Ferrell pointed out, “In this current, challenging environment, our team performed remarkably well and deserves a lot of credit. We continue to believe that we have in place the fundamentals that will lead to improved operations.”
President and Chief Operating Officer Steve Wambold reported, “Our Blue Rhino brand had a solid third quarter, reaching its volume goals, while successfully implementing price increases with its customers.
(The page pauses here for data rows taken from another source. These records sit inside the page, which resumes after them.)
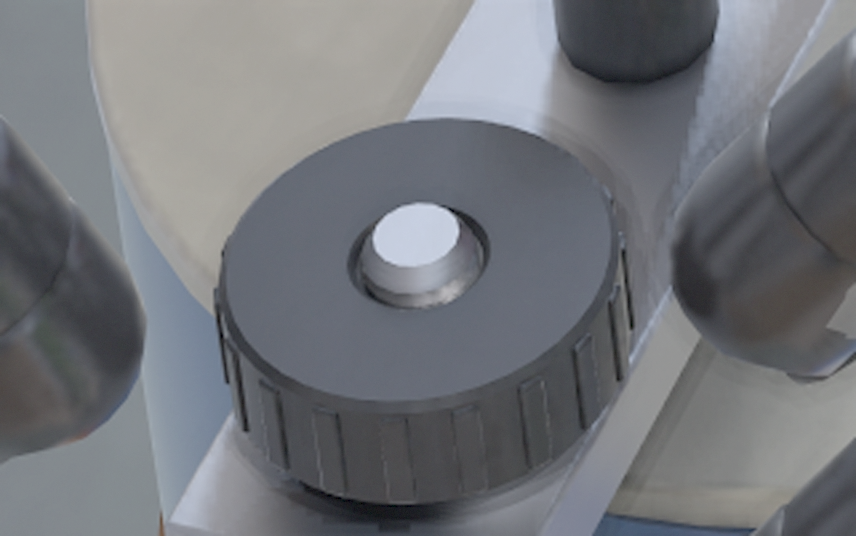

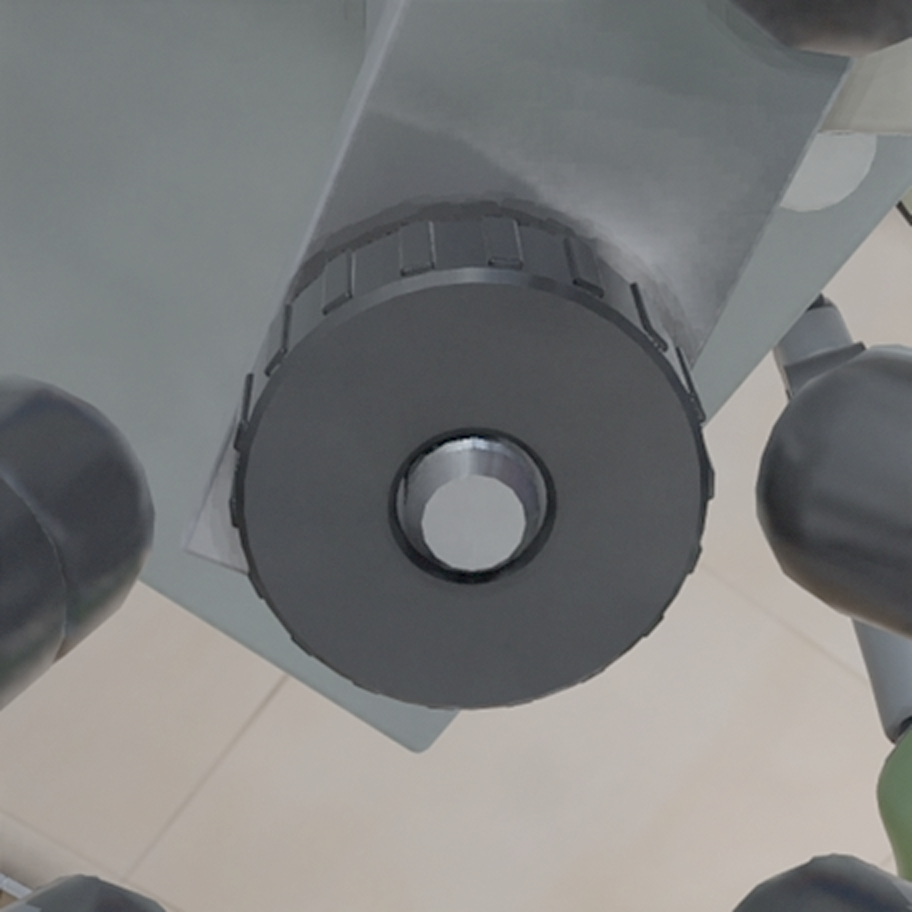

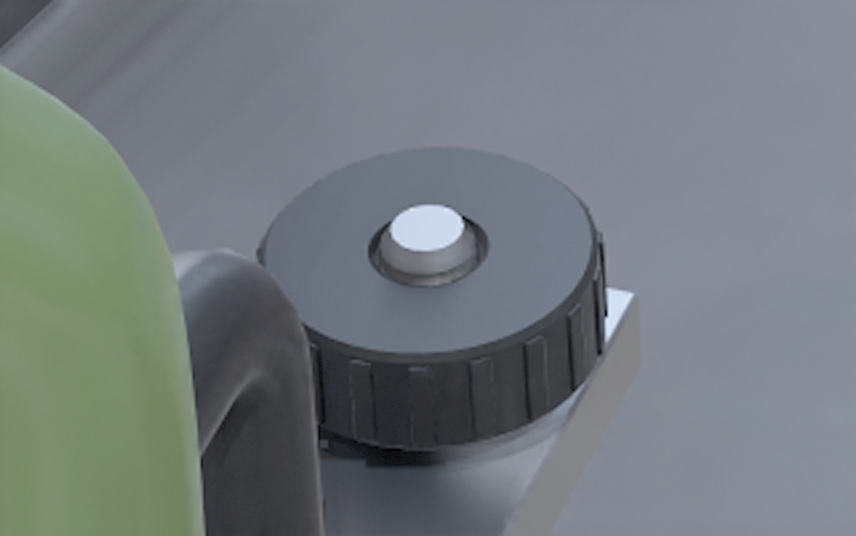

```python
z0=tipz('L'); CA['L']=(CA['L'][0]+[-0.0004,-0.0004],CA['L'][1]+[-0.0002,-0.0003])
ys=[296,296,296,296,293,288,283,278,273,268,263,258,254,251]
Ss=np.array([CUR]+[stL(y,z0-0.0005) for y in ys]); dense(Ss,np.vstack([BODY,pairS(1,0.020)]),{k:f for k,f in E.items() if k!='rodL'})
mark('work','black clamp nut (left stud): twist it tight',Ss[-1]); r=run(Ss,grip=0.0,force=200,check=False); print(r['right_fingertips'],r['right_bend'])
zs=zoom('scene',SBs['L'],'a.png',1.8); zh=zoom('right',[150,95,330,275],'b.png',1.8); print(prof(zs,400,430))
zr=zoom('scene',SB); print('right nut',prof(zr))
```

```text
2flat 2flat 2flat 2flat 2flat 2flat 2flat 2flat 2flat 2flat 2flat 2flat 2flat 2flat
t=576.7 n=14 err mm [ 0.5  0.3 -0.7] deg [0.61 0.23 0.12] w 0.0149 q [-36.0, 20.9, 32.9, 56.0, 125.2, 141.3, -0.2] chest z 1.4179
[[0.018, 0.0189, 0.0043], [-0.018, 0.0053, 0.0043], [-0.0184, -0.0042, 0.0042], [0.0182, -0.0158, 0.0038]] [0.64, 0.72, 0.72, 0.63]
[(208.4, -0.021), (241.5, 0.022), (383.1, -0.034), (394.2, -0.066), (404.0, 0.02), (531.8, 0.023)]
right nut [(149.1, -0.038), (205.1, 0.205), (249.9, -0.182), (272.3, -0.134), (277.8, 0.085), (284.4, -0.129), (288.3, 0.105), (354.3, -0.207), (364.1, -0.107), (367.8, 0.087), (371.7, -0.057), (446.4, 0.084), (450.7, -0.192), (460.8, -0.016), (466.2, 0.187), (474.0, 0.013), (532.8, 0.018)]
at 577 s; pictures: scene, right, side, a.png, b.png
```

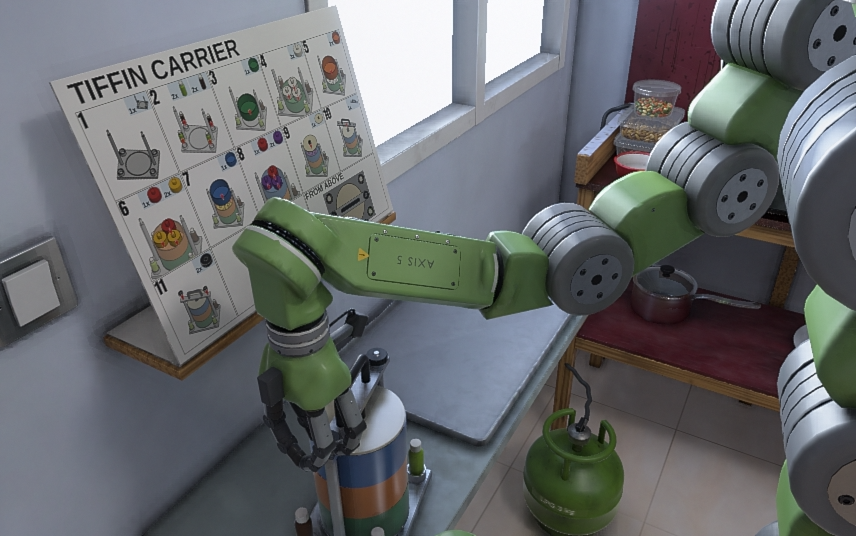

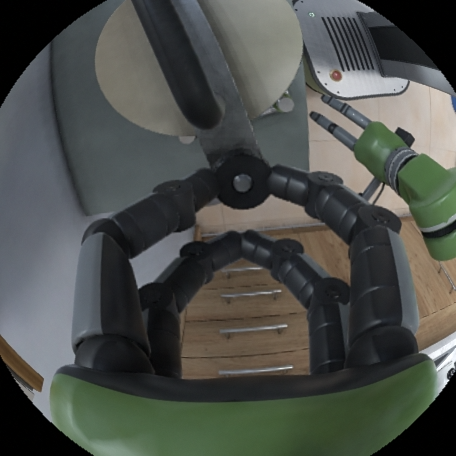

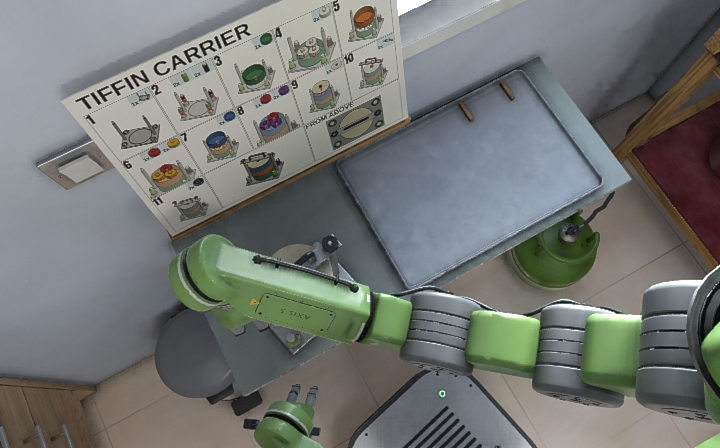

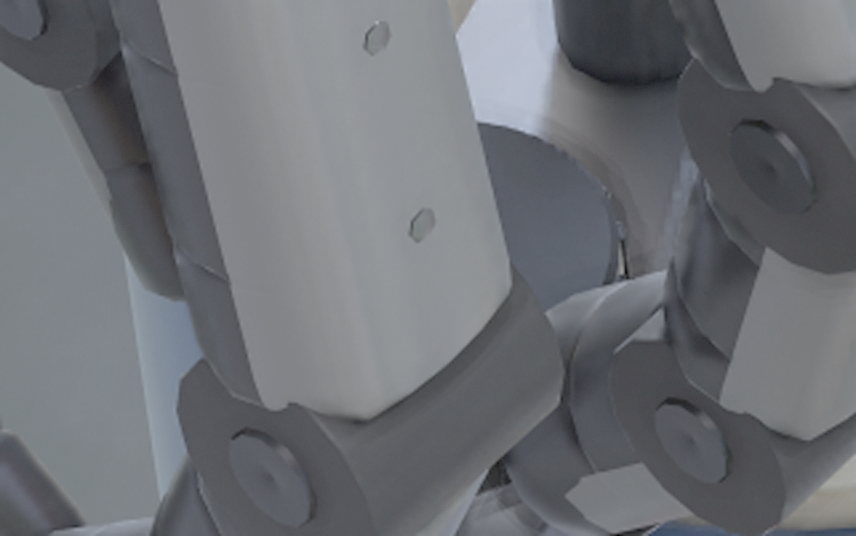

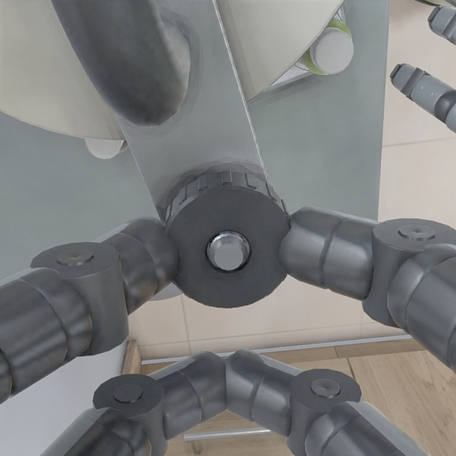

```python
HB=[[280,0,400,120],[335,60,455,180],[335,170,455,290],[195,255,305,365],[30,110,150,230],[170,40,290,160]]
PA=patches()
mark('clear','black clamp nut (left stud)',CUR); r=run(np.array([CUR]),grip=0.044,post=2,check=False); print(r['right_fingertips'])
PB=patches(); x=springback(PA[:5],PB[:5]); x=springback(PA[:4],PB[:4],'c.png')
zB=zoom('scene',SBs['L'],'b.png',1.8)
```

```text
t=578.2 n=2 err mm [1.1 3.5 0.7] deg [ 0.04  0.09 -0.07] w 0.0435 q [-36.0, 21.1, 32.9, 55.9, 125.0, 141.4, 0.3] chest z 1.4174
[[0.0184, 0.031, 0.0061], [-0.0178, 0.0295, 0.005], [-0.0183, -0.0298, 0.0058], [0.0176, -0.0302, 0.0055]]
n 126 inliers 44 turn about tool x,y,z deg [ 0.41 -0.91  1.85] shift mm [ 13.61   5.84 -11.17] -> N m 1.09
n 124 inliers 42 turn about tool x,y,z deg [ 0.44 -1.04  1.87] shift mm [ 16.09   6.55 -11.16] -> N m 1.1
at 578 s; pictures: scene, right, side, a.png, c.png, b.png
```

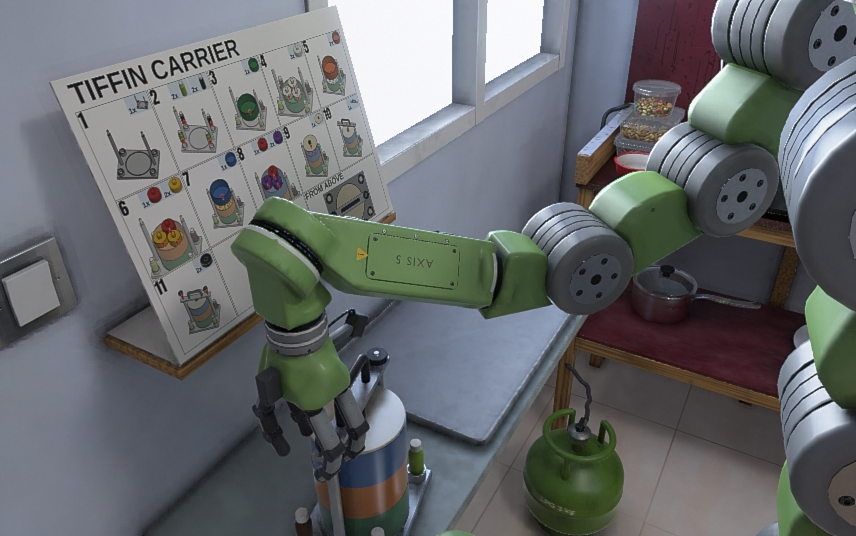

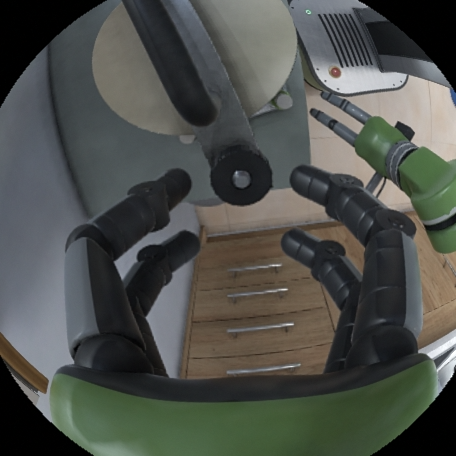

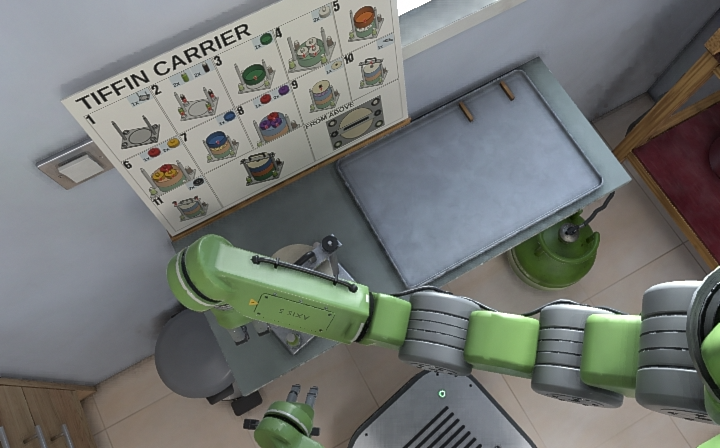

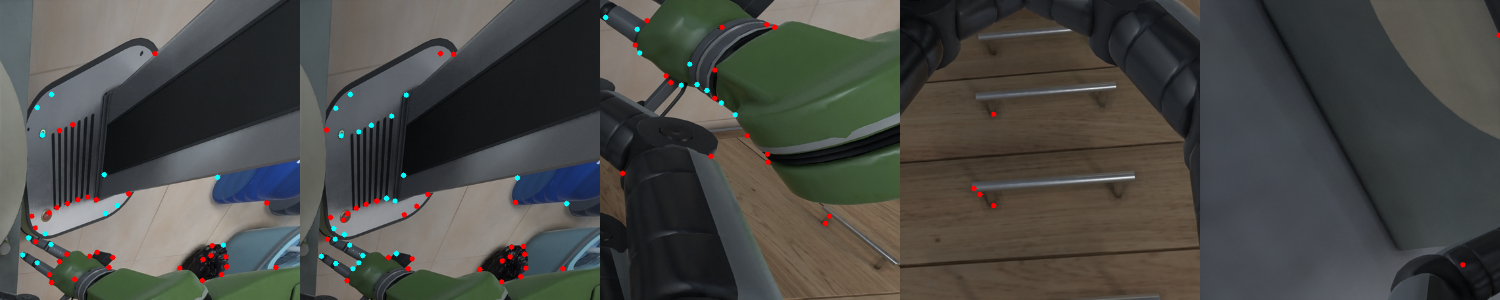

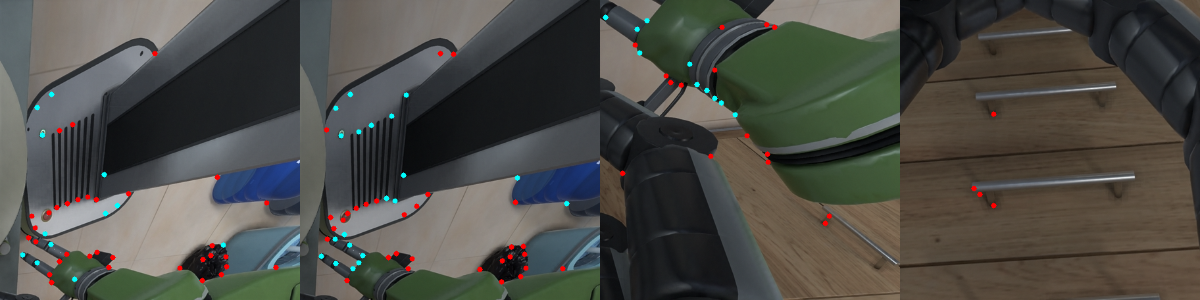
Moreover, Blue Rhino is off to an excellent start in the fourth quarter, having added 2,500 selling locations over the past year and having recently secured a commitment for more than 1,000 additional locations from an existing customer to be installed prior to the end of July.”
Wambold pointed out, “Based on Blue Rhino’s positive momentum and our well-established expense control efforts, we expect meaningful improvement in our Adjusted EBITDA results in the fourth quarter over year-earlier results. We expect that this performance will result in Adjusted EBITDA for the full fiscal year in the range of $225.0 million to $230.0 million.”
Third quarter revenues rose to $712.1 million from $624.2 million in the year-earlier period, with higher wholesale propane commodity prices and additional fee income contributing to the increase. Gross profit decreased to $194.9 million from $210.5 million. Operating expense was $93.3 million versus $97.4 million a year ago while general and administrative expense was $10.9 million compared with $11.8 million. Equipment lease expenses also declined, to $6.0 million from $6.7 million.
Comparable figures for the nine months were as follows: Revenues of $1.87 billion and $1.66 billion a year ago; gross profit, $537.3 million and $565.0 million; propane sales volume, 699 million gallons and 755 million gallons; operating expense, $274.8 million and $287.2 million; general and administrative expense, $33.9 million and $32.9 million; equipment lease expense, $18.5 million and $19.8 million; Adjusted EBITDA, $211.5 million and $226.3 million; and net earnings $63.5 million, or $1.00 per unit and $73.4 million and $1.16 per unit.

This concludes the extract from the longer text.